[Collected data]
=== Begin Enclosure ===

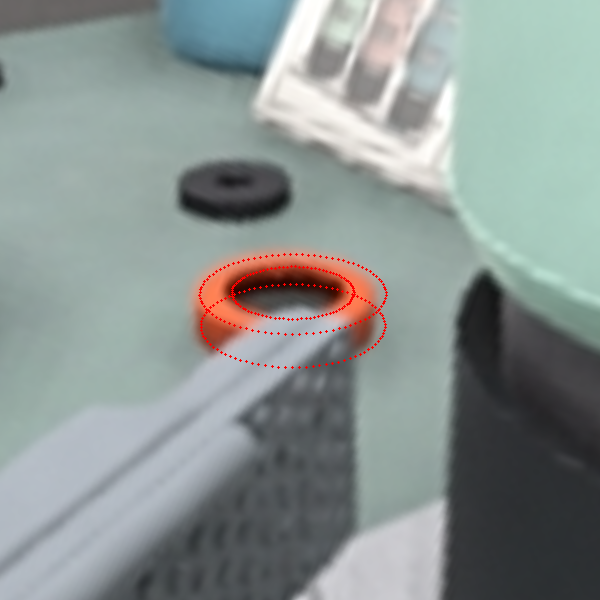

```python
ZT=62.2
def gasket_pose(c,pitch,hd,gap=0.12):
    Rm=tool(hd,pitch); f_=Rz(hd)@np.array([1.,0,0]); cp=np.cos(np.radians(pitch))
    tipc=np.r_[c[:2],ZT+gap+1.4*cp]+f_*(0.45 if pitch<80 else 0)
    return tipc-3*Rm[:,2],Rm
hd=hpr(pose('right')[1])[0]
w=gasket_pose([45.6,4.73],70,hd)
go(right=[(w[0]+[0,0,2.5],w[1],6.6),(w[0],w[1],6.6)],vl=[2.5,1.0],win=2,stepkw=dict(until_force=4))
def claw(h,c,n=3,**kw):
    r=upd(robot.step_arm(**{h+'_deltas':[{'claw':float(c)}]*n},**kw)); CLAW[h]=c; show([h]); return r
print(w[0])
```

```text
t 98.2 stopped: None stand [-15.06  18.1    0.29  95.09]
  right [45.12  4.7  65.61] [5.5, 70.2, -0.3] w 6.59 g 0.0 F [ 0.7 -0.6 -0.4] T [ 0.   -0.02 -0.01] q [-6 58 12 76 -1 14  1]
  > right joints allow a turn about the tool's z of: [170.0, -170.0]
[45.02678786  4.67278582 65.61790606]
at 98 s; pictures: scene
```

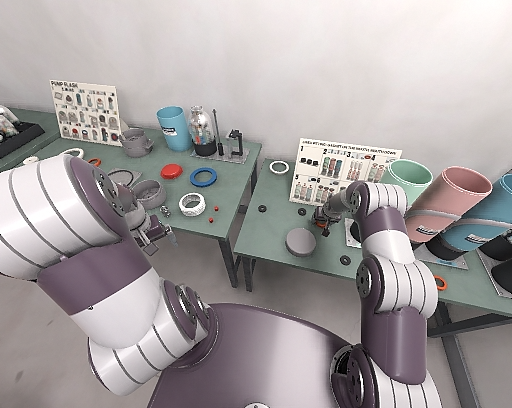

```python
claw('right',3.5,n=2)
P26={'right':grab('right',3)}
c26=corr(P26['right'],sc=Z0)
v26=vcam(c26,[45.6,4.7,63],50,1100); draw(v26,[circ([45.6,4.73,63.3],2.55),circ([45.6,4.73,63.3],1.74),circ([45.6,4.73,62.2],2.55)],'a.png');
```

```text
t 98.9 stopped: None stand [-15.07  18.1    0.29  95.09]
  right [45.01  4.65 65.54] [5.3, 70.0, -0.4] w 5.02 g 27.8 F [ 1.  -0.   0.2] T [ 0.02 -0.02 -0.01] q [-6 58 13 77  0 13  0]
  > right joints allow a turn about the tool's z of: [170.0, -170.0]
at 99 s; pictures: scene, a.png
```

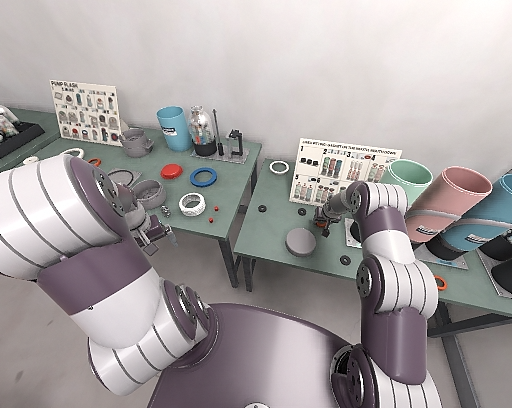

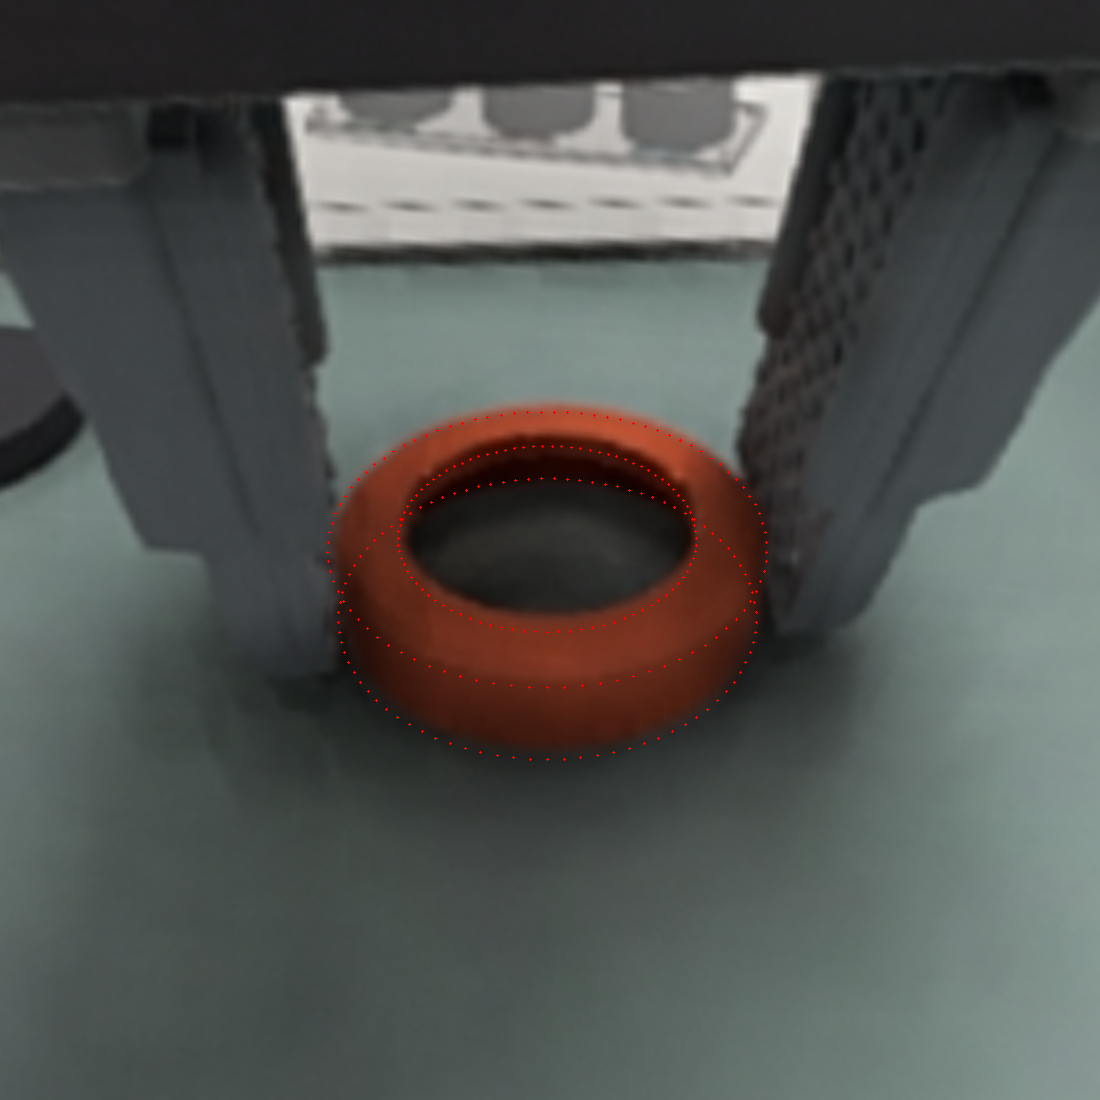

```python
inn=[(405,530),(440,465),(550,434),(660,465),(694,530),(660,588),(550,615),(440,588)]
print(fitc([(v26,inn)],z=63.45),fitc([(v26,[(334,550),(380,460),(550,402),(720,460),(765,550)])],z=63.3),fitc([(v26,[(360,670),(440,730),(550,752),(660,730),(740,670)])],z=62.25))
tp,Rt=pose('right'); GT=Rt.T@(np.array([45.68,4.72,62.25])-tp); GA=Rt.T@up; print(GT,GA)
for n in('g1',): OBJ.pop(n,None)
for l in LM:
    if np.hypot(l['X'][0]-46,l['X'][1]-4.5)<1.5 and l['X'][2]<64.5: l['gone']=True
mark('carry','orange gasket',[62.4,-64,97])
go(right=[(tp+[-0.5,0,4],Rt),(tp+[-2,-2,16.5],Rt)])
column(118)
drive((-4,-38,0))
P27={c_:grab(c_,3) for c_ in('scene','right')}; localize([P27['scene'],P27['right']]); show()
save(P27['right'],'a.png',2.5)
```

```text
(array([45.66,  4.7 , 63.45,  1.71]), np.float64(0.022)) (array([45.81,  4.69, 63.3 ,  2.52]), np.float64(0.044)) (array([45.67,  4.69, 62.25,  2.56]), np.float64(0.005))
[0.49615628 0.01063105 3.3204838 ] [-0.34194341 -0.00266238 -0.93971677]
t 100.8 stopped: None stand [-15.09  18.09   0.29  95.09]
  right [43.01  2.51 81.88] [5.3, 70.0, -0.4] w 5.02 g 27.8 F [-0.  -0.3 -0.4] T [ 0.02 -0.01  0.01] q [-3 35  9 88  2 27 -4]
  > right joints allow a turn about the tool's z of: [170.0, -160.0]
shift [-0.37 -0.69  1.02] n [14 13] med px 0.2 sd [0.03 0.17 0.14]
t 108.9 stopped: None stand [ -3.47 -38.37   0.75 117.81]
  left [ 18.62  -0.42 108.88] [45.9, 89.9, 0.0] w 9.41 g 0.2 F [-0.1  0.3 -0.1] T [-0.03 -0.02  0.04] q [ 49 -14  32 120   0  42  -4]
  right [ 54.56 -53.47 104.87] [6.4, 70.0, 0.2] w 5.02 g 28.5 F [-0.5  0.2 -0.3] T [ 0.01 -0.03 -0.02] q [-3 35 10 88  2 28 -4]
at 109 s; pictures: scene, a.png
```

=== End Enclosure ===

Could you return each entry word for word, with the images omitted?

```python
ZT=62.2
def gasket_pose(c,pitch,hd,gap=0.12):
    Rm=tool(hd,pitch); f_=Rz(hd)@np.array([1.,0,0]); cp=np.cos(np.radians(pitch))
    tipc=np.r_[c[:2],ZT+gap+1.4*cp]+f_*(0.45 if pitch<80 else 0)
    return tipc-3*Rm[:,2],Rm
hd=hpr(pose('right')[1])[0]
w=gasket_pose([45.6,4.73],70,hd)
go(right=[(w[0]+[0,0,2.5],w[1],6.6),(w[0],w[1],6.6)],vl=[2.5,1.0],win=2,stepkw=dict(until_force=4))
def claw(h,c,n=3,**kw):
    r=upd(robot.step_arm(**{h+'_deltas':[{'claw':float(c)}]*n},**kw)); CLAW[h]=c; show([h]); return r
print(w[0])
```

```text
t 98.2 stopped: None stand [-15.06  18.1    0.29  95.09]
  right [45.12  4.7  65.61] [5.5, 70.2, -0.3] w 6.59 g 0.0 F [ 0.7 -0.6 -0.4] T [ 0.   -0.02 -0.01] q [-6 58 12 76 -1 14  1]
  > right joints allow a turn about the tool's z of: [170.0, -170.0]
[45.02678786  4.67278582 65.61790606]
at 98 s; pictures: scene
```


```python
claw('right',3.5,n=2)
P26={'right':grab('right',3)}
c26=corr(P26['right'],sc=Z0)
v26=vcam(c26,[45.6,4.7,63],50,1100); draw(v26,[circ([45.6,4.73,63.3],2.55),circ([45.6,4.73,63.3],1.74),circ([45.6,4.73,62.2],2.55)],'a.png');
```

```text
t 98.9 stopped: None stand [-15.07  18.1    0.29  95.09]
  right [45.01  4.65 65.54] [5.3, 70.0, -0.4] w 5.02 g 27.8 F [ 1.  -0.   0.2] T [ 0.02 -0.02 -0.01] q [-6 58 13 77  0 13  0]
  > right joints allow a turn about the tool's z of: [170.0, -170.0]
at 99 s; pictures: scene, a.png
```



```python
inn=[(405,530),(440,465),(550,434),(660,465),(694,530),(660,588),(550,615),(440,588)]
print(fitc([(v26,inn)],z=63.45),fitc([(v26,[(334,550),(380,460),(550,402),(720,460),(765,550)])],z=63.3),fitc([(v26,[(360,670),(440,730),(550,752),(660,730),(740,670)])],z=62.25))
tp,Rt=pose('right'); GT=Rt.T@(np.array([45.68,4.72,62.25])-tp); GA=Rt.T@up; print(GT,GA)
for n in('g1',): OBJ.pop(n,None)
for l in LM:
    if np.hypot(l['X'][0]-46,l['X'][1]-4.5)<1.5 and l['X'][2]<64.5: l['gone']=True
mark('carry','orange gasket',[62.4,-64,97])
go(right=[(tp+[-0.5,0,4],Rt),(tp+[-2,-2,16.5],Rt)])
column(118)
drive((-4,-38,0))
P27={c_:grab(c_,3) for c_ in('scene','right')}; localize([P27['scene'],P27['right']]); show()
save(P27['right'],'a.png',2.5)
```

```text
(array([45.66,  4.7 , 63.45,  1.71]), np.float64(0.022)) (array([45.81,  4.69, 63.3 ,  2.52]), np.float64(0.044)) (array([45.67,  4.69, 62.25,  2.56]), np.float64(0.005))
[0.49615628 0.01063105 3.3204838 ] [-0.34194341 -0.00266238 -0.93971677]
t 100.8 stopped: None stand [-15.09  18.09   0.29  95.09]
  right [43.01  2.51 81.88] [5.3, 70.0, -0.4] w 5.02 g 27.8 F [-0.  -0.3 -0.4] T [ 0.02 -0.01  0.01] q [-3 35  9 88  2 27 -4]
  > right joints allow a turn about the tool's z of: [170.0, -160.0]
shift [-0.37 -0.69  1.02] n [14 13] med px 0.2 sd [0.03 0.17 0.14]
t 108.9 stopped: None stand [ -3.47 -38.37   0.75 117.81]
  left [ 18.62  -0.42 108.88] [45.9, 89.9, 0.0] w 9.41 g 0.2 F [-0.1  0.3 -0.1] T [-0.03 -0.02  0.04] q [ 49 -14  32 120   0  42  -4]
  right [ 54.56 -53.47 104.87] [6.4, 70.0, 0.2] w 5.02 g 28.5 F [-0.5  0.2 -0.3] T [ 0.01 -0.03 -0.02] q [-3 35 10 88  2 28 -4]
at 109 s; pictures: scene, a.png
```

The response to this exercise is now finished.